PAYG vs Contractor Calculator
Should you stay employed or go contracting? Compare the numbers.
PAYG Employee
Contractor (Sole Trader)
Key Considerations
PAYG Benefits
- Paid leave (annual, sick, personal)
- Employer-paid super (11.5%)
- Workers' compensation coverage
- Stable, predictable income
Contractor Benefits
- Higher earning potential
- Tax-deductible business expenses
- Flexibility and autonomy
- Multiple income streams
Understanding the Key Differences Between PAYG and Contractor Work
The choice between PAYG employment and contractor work in Australia isn't just about pay—it's about control, responsibility, and long-term financial planning. As a PAYG employee, you benefit from employer superannuation guarantee contributions (currently 11.5%), paid annual and sick leave, and protection under fair work laws. In contrast, as a sole trader contractor, you have greater autonomy over your projects and rates, but you’re responsible for managing your own taxes, super, insurance, and leave. You also need to consider the risk of inconsistent income and the administrative burden of invoicing, BAS reporting, and maintaining business records. While contractors often earn a higher hourly or daily rate, this premium must cover the value of the entitlements employees receive—plus the costs of running a small business.
HECS-HELP Repayment Thresholds and Impact for Contractors
If you have a HECS-HELP debt, your repayment obligations depend on your taxable income—regardless of whether you’re employed or contracting. For the 2024–25 income year, repayment begins at a taxable income of $51,550, with rates rising incrementally up to 10% for incomes over $157,070. As a contractor, your taxable income is your net profit (gross revenue minus allowable deductions), not your gross turnover. This means smart expense claims—such as home office use, travel, tools, and professional fees—can reduce your taxable income and potentially lower your HECS repayment. However, the ATO scrutinises contractor arrangements closely to ensure they aren’t sham contracts designed to avoid employer obligations. Always keep accurate records and consider speaking with a tax professional if your situation is complex.

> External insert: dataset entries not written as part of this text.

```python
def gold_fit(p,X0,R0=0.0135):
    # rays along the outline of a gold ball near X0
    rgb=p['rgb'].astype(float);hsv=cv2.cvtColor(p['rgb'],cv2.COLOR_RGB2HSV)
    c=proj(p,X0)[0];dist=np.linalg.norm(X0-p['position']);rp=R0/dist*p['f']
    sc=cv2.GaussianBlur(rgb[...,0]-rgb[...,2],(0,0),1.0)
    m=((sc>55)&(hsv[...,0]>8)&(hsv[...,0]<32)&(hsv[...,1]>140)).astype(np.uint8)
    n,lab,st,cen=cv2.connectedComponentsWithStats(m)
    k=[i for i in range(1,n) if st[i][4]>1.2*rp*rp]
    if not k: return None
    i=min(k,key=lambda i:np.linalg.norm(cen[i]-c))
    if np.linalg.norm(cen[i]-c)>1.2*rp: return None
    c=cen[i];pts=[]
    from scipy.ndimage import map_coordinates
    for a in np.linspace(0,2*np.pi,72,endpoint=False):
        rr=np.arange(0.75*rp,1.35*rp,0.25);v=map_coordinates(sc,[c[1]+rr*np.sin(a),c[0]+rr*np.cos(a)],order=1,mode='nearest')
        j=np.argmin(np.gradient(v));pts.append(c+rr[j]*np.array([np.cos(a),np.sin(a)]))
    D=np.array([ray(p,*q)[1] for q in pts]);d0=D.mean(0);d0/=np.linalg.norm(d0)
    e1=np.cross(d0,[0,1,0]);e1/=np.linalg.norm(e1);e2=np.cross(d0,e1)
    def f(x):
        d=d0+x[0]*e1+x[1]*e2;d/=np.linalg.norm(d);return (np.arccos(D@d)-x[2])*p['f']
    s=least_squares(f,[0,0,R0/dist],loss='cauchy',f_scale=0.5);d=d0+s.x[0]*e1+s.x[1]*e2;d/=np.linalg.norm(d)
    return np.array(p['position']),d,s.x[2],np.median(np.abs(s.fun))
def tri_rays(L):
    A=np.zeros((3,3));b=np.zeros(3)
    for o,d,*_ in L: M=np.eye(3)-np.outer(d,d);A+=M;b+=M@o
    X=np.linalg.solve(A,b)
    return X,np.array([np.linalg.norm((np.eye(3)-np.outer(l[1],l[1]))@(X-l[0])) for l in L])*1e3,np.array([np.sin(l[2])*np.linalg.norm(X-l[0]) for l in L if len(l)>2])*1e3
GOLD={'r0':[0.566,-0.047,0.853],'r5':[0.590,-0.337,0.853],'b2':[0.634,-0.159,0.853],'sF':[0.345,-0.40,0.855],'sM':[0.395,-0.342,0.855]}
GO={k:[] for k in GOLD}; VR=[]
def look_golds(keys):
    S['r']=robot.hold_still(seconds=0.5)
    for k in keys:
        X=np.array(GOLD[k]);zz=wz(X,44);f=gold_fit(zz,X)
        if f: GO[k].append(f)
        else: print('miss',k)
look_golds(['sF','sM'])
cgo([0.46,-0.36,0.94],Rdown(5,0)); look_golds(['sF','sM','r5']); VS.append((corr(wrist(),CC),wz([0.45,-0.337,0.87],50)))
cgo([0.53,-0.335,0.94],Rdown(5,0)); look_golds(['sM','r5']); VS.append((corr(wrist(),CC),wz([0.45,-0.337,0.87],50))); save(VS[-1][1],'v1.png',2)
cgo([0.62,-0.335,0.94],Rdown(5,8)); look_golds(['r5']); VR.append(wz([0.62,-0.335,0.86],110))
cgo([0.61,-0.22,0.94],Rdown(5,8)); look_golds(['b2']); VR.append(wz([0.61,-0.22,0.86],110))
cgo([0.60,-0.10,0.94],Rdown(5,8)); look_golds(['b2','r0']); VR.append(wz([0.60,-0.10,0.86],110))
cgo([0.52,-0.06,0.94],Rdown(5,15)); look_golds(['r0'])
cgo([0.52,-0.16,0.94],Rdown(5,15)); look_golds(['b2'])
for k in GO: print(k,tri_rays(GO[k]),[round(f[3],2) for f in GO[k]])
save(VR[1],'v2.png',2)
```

Break-Even Day Rate: How to Find Your True Equivalence
To compare PAYG and contractor offers fairly, you need to calculate your break-even day rate—the daily rate that gives you the same take-home pay as your current salary. This involves factoring in not only income tax and GST but also superannuation (as contractors typically don’t receive employer super), leave loading, and potential deductions. For example, if your PAYG salary is $120,000, your after-tax income is roughly $92,000 (assuming no other deductions). To match this as a contractor working 230 days/year, you’d need a gross revenue of about $155,000 (including GST), meaning a day rate of roughly $674. But after subtracting estimated super contributions (e.g., 11.5% of net income), allowable expenses, and tax, the effective rate needed may be even higher. Our calculator automates this breakdown so you can adjust variables and see real-time comparisons.
Frequently Asked Questions
Do contractors get super in Australia?
Generally no. As a sole trader contractor, you are responsible for your own super contributions. Employers only pay super for employees.
Do I need to charge GST as a contractor?
If your annual turnover exceeds $75,000, you must register for GST and charge 10% on your services. Below that threshold, registration is optional.
What expenses can I claim as a contractor?
Home office costs, equipment, professional development, insurance, accounting fees, travel between work sites, and other business-related expenses.
Is contracting better than PAYG employment?
It depends on your day rate, expenses, risk tolerance, and whether you value leave entitlements. Use our calculator to compare after-tax income for your specific situation.